Goodreads synopsis:  Brody Fair feels like nobody gets him: not his overworked parents, not his genius older brother, and definitely not the girls in the projects set on making his life miserable. Then he meets Nico, an art student who takes Brody to Everland, a “knock-off Narnia" that opens its door at 11:21pm each Thursday for Nico and his band of present-day misfits and miscreants.

          Here Brody finds his tribe and a weekly respite from a world where he feels out of place. But when the doors to Everland begin to disappear, Brody is forced to make a decision: He can say goodbye to Everland and to Nico, or stay there and risk never seeing his family again.

Monday, January 28, 2019

14. The Precipice by Paul Doiron

#6 Mike Bowditch, Maine Game Warden
listened to Audio (9:23)  borrowed from TPPL
read by Henry Levya
2015 Minotaur Books
322 pgs.
Adult Mystery
Finished 1/28/2019
Goodreads rating: 4.01- 1998 ratings
My rating:  4
Setting: Appalachian Trail area in Northern Maine, September

First line/s:  "There is a sign at the southern entrance to the Hundred Mile Wilderness.  It is made of rust brown wood and painted with white letters, and it sends a stern and unmistakable warning to all who enter:"

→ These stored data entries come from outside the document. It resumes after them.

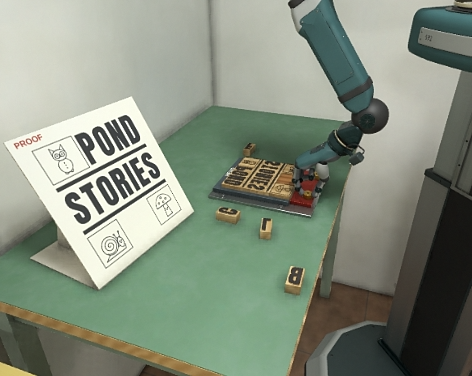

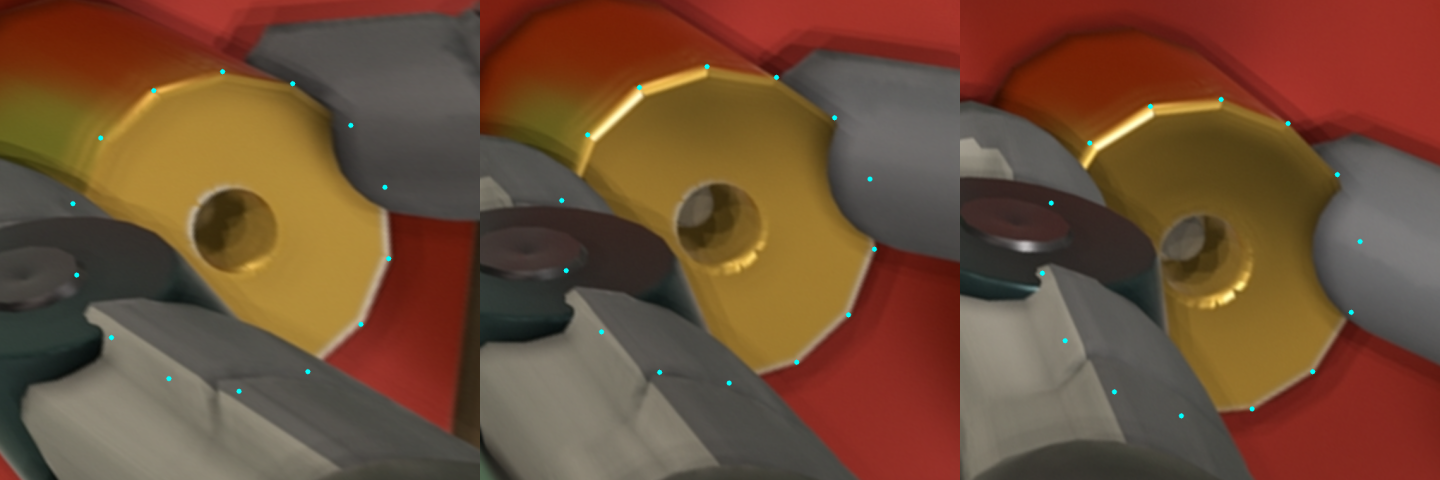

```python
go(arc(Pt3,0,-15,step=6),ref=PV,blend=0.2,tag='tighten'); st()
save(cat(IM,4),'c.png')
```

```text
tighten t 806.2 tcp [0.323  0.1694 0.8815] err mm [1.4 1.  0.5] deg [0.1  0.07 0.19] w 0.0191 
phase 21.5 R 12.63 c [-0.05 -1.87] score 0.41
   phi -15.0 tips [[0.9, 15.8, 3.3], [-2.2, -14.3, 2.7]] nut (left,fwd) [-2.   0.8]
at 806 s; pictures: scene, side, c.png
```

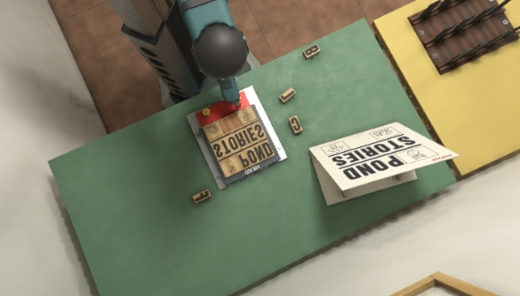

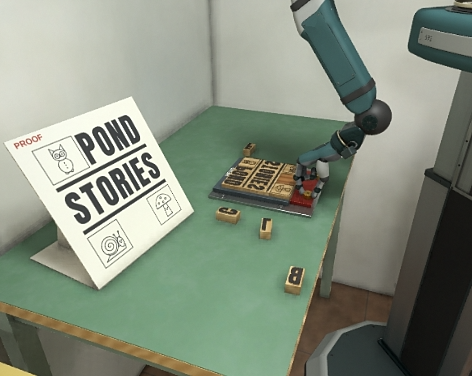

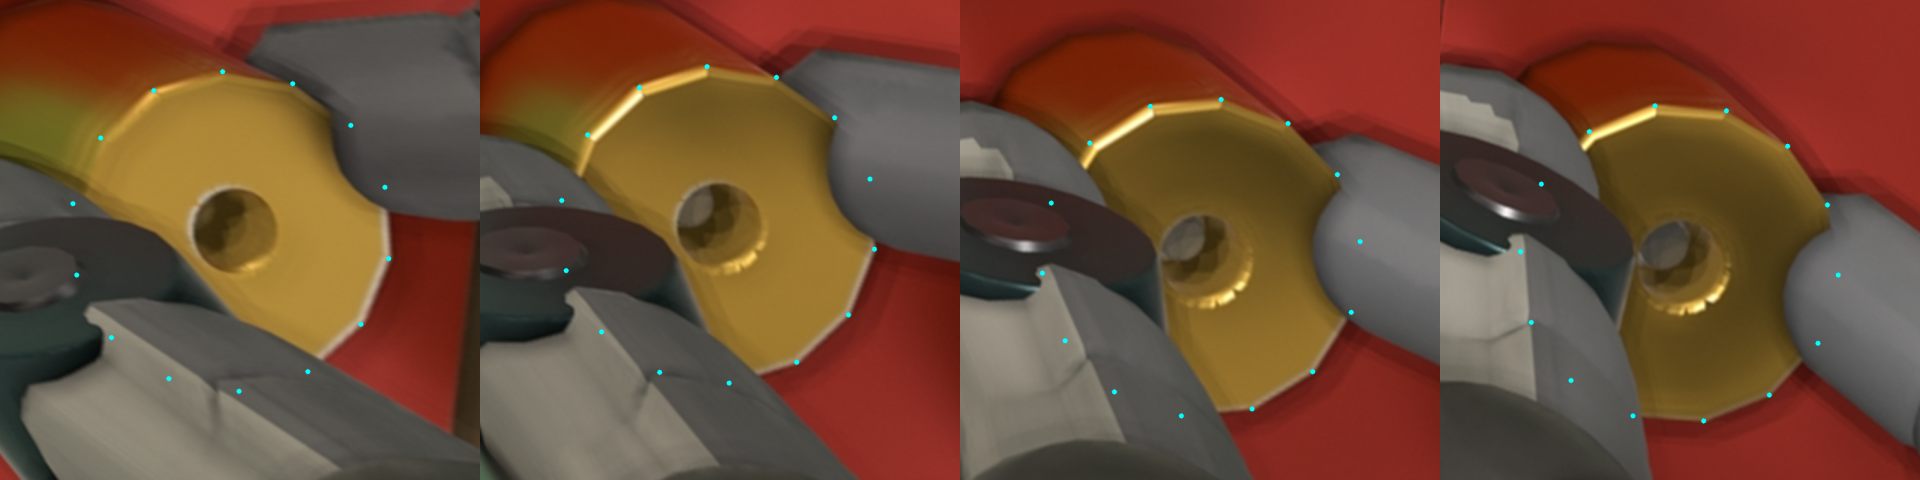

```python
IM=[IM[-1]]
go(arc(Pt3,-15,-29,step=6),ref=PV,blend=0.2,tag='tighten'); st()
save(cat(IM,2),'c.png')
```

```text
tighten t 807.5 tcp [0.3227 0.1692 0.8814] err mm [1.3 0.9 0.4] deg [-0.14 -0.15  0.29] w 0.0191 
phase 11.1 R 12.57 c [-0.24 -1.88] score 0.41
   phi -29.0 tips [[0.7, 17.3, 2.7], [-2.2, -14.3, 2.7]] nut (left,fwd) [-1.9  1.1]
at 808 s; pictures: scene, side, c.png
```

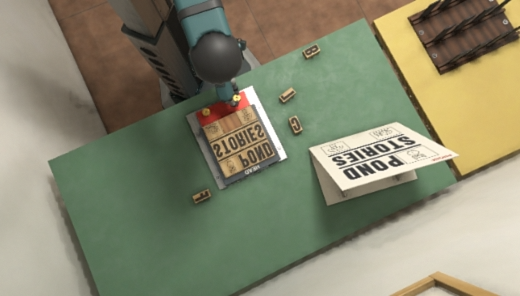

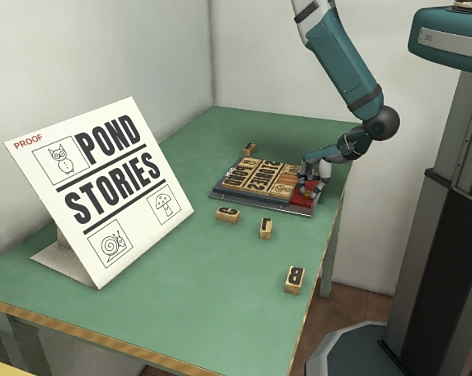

My comments:  Excellent mystery, wonderful setting, with all sorts of well-written description. The Appalachian Trail has always fascinated me, and Steve and I used to take many Sunday or weekend drives to the areas near the setting - Monson, Greenville, Dover-Foxcroft.  Love the area.
           I'd forgotten how disconcerted I was last time I listened to one of these, because of the many mispronunciations the reader had.  I can't believe that these aren't corrected/edited - either by a thoughtful editor doing their job, or even the author.  Perhaps he's never listened to his works read aloud?  I think he'd be really annoyed!   Piscataquis, coyote, Bangor, Augusta, and even BOWDITCH are said wrong over and over and over again.  So frustrating for a Mainer to hear, yuck!  But, alas, not the author's fault, so I won't take ratings points off.
          My only criticism about the story itself is that Stacy Stevens is so unlikable to me.  Ordinarily it wouldn't be a problem, but Mike seems to be head over heals in love with her.  Not my favorite part of the story.  She's pushy, egotistical, moody, and not nice enough not only to others, but to Mike, too.  He'll never see it, though.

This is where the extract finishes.